Austin troubadour James McMurtry steps into new role as festival ringleader
James McMurtry and Fred Eaglesmith, have much in common: both are highly respected rootsy singer-songwriters with fantastically talented bands, a take-no-prisoners live approach, avid fans, and quirky-but-endearing personalities. But only Eaglesmith has hosted the Root-on-the-River Festival.
Until this year.
After 14 years, the loquacious Mr. Eaglesmith has passed the Master-of-Ceremonies mantle onto Mr. McMurtry, who is generally a man-of-few-words. Except, of course, when he is singing.

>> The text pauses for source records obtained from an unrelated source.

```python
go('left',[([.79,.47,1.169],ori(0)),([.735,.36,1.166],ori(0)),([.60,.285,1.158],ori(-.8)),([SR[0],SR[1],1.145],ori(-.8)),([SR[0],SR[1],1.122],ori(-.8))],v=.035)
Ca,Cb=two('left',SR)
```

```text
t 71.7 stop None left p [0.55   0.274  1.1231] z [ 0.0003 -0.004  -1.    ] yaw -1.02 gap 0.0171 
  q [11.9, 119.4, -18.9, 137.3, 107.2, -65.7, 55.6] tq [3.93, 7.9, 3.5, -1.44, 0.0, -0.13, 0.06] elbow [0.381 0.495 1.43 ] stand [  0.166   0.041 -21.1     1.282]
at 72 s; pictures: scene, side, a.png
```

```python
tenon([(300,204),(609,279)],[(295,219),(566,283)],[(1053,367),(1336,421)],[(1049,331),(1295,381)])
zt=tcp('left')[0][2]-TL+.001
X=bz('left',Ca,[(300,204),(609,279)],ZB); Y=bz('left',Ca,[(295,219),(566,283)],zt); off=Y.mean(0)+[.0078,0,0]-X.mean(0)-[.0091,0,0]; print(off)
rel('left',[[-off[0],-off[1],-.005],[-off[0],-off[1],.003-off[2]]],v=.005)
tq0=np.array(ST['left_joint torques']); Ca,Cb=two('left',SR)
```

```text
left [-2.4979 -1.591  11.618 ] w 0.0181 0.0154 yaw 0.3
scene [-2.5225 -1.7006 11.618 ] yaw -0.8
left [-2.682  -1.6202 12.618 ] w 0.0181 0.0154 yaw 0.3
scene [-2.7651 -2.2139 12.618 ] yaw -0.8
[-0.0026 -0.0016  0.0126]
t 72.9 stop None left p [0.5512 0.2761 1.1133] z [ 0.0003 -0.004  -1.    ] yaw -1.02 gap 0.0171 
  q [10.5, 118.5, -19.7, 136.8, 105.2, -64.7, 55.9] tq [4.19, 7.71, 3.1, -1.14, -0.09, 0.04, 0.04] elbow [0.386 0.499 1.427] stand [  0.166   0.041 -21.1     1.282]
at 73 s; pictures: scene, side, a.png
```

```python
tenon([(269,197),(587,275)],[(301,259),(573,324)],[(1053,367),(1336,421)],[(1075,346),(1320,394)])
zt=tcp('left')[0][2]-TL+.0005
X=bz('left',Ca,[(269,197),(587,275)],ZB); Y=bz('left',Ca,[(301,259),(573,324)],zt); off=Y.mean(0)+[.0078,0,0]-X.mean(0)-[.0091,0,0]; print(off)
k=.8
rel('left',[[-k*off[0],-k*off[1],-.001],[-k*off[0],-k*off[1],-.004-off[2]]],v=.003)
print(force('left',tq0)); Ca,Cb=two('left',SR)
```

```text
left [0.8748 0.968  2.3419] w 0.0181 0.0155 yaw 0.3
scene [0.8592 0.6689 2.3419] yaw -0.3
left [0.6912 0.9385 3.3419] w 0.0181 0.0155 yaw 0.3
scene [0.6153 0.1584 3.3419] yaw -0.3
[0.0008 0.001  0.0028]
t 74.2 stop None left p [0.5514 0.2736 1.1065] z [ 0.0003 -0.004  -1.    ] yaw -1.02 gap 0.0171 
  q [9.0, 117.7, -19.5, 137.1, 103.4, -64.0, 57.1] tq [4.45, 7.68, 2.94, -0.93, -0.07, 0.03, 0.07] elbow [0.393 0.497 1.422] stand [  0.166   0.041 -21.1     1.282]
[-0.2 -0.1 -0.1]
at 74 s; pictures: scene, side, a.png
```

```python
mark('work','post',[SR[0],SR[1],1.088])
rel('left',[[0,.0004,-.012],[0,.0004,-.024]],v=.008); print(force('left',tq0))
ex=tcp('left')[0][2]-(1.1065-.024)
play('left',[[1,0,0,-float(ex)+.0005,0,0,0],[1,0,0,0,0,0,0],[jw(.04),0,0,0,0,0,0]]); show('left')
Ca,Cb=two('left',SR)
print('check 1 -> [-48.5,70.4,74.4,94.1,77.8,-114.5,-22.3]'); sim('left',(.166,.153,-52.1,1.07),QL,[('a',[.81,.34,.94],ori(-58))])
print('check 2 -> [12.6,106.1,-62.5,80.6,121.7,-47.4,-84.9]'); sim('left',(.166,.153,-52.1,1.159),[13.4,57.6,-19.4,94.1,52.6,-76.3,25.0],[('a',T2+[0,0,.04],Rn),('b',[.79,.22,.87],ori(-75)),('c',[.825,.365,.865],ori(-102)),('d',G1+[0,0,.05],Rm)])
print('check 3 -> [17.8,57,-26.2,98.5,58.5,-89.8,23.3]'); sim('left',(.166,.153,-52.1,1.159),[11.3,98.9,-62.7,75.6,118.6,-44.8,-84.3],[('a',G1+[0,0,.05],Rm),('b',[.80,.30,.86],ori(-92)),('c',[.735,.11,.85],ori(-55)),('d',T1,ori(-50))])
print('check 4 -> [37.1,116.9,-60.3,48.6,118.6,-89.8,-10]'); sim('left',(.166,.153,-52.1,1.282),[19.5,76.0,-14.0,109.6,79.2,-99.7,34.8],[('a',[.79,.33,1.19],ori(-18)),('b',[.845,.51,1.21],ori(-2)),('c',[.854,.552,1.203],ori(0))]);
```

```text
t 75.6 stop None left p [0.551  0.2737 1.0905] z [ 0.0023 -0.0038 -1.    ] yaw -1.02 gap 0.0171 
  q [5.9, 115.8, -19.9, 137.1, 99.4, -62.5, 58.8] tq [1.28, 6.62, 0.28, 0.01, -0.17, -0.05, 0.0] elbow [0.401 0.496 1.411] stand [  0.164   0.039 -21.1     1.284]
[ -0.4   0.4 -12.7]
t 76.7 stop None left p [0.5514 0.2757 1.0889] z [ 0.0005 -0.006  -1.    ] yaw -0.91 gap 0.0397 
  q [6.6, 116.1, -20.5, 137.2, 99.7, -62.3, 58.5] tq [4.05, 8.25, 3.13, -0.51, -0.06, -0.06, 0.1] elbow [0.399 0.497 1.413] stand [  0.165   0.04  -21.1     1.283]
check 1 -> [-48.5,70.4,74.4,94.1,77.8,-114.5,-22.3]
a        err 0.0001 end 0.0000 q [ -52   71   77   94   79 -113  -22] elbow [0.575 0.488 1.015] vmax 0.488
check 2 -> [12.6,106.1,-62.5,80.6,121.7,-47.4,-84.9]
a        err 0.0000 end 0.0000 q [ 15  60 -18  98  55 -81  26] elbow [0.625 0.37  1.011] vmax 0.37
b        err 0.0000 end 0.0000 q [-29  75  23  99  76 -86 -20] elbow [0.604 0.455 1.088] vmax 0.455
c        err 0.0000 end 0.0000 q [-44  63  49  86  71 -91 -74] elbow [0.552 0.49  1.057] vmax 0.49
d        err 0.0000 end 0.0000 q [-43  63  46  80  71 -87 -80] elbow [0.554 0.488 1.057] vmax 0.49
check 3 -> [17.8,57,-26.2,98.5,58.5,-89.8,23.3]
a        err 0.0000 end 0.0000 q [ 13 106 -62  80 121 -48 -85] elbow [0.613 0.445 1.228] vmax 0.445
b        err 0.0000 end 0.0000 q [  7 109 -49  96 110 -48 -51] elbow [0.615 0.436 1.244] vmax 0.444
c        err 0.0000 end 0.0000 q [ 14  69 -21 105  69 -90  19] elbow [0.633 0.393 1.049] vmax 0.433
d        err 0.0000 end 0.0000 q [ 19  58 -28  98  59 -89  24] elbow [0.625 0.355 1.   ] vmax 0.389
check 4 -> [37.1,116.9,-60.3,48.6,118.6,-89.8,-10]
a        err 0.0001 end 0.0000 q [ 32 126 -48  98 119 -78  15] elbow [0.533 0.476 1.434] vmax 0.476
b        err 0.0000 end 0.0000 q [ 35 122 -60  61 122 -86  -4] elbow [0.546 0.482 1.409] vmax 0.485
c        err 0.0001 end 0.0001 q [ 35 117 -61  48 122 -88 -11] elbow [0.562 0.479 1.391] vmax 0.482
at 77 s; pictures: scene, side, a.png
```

In a recent phone conversation, I asked McMurtry, about his new role. "It will be interesting -- I’ve never quite done that before. Usually, we just blow in, play a gig, and leave."
Those who have been regular attendees of ROTR have seen McMurtry and his band blow in, blow the audience away, then simply leave.
For the Austin-based son of the famed novelist Larry McMurtry, the ROTR is a unique outdoor festival with an intimate backyard feel.
"The ROTR is one of the better festivals, it has that low ceiling tent, that makes it almost like a room. There’s a fairly low stage. The bigger festivals are horrors. The higher up you are, the further from the audience, the more space you gotta fill. You gotta hope they have enough PA to fill it. Half the time they don’t."
McMurtry will be playing favorites from his 25-year catalog and perhaps some fresh tunes that will rock Rockingham from a brand new record he is putting out in October with the help of New Orleans-based producers CC Adcock and Mike Napolitano, as well as talented folks like guitarist David Hildalgo (Los Lobos) and keyboard-player extraordinaire Benmont Tench (Tom Petty).
As for the lyrics on the new record, McMurtry explained that they are a slight departure from his recent excursions into cultural critiques.
"It is a lot more relationship-oriented than what I have been doin’ for the most part. CC said ‘you gotta get away from politics! Everybody hates politicians!’ So I am steerin’ in that direction. They are all character songs. That is how I write. I am a fiction writer, basically."
Just like his Dad.
But his Dad never did host a music festival like the ROTR, one where the separation between artist and audience is minimal. "Well, that can be a problem" explained McMurty with a chuckle. "If they get too close to me they might find out that I am an a--hole and blow the whole thing."